Auch in punkto Fairness bringe eine Zentralmatura nichts: "Noten sind unfair, zentrale Test sind aber auch unfair. Die sind nur unterschiedlich unfair", betonte Hopmann. Gute Schüler würden auch bei der Zentralmatura gute Leistungen liefern. Schüler aus dem mittleren und unteren Leistungsspektrum hätten indes nicht die Bandbreite an Wissen, um jede Frage zu beantworten - außer ihr Unterricht habe zufällig die abgefragten Bereiche behandelt. Mittelfristig bewirken zentrale Tests laut Hopmann sogar das Gegenteil von Gerechtigkeit, denn in Ländern mit solchen Systemen gebe es immer einen rasch expandierenden "Shadow-Education-Sektor", also Nachhilfe, die sich allerdings nur Schüler aus sozial bessergestellten Familien leisten können.

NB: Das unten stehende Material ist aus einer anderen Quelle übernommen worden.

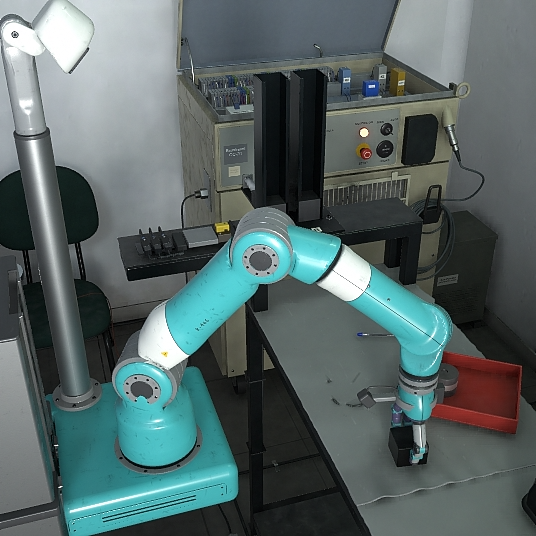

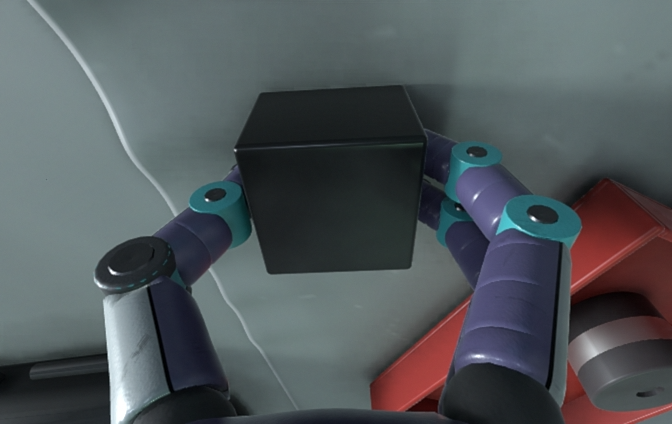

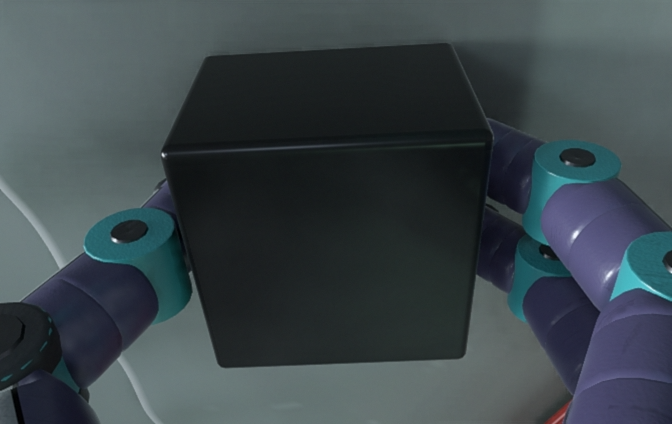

Kompetenzorientierter Unterricht könne daran nichts ändern, denn "Unterricht ist nun mal sehr unterschiedlich". Zentrale Tests würden daher nur "den mehr oder weniger zufälligen Match oder Mismatch von Unterricht" messen, so Hopmann. "Das taugt nicht, um eine individuelle Diagnose zu machen, wie gut Schüler Mathematik können." Das "Gerechtigkeitsproblem" bei der Notengebung könne nur gelöst werden, indem die Schulen an der Qualitätssicherung des Unterrichts und an der Beurteilungspraxis vor Ort arbeiten.

Typisch für Österreich

Dass Österreich dennoch auf die Zentralmatura setzt, findet Hopmann typisch für das Land: "Ich kann nachweisen, dass die Notenvergabe sehr unterschiedlich ist, um es höflich zu formulieren. Daraus folgt aber nicht, dass ein zentralisiertes System gerechter wäre. Da wird immer geglaubt, weil das eine System bestimmte Fehler hat, hätte das Alternativsystem diese Fehler nicht. Aber das ist ein falscher Kehrschluss."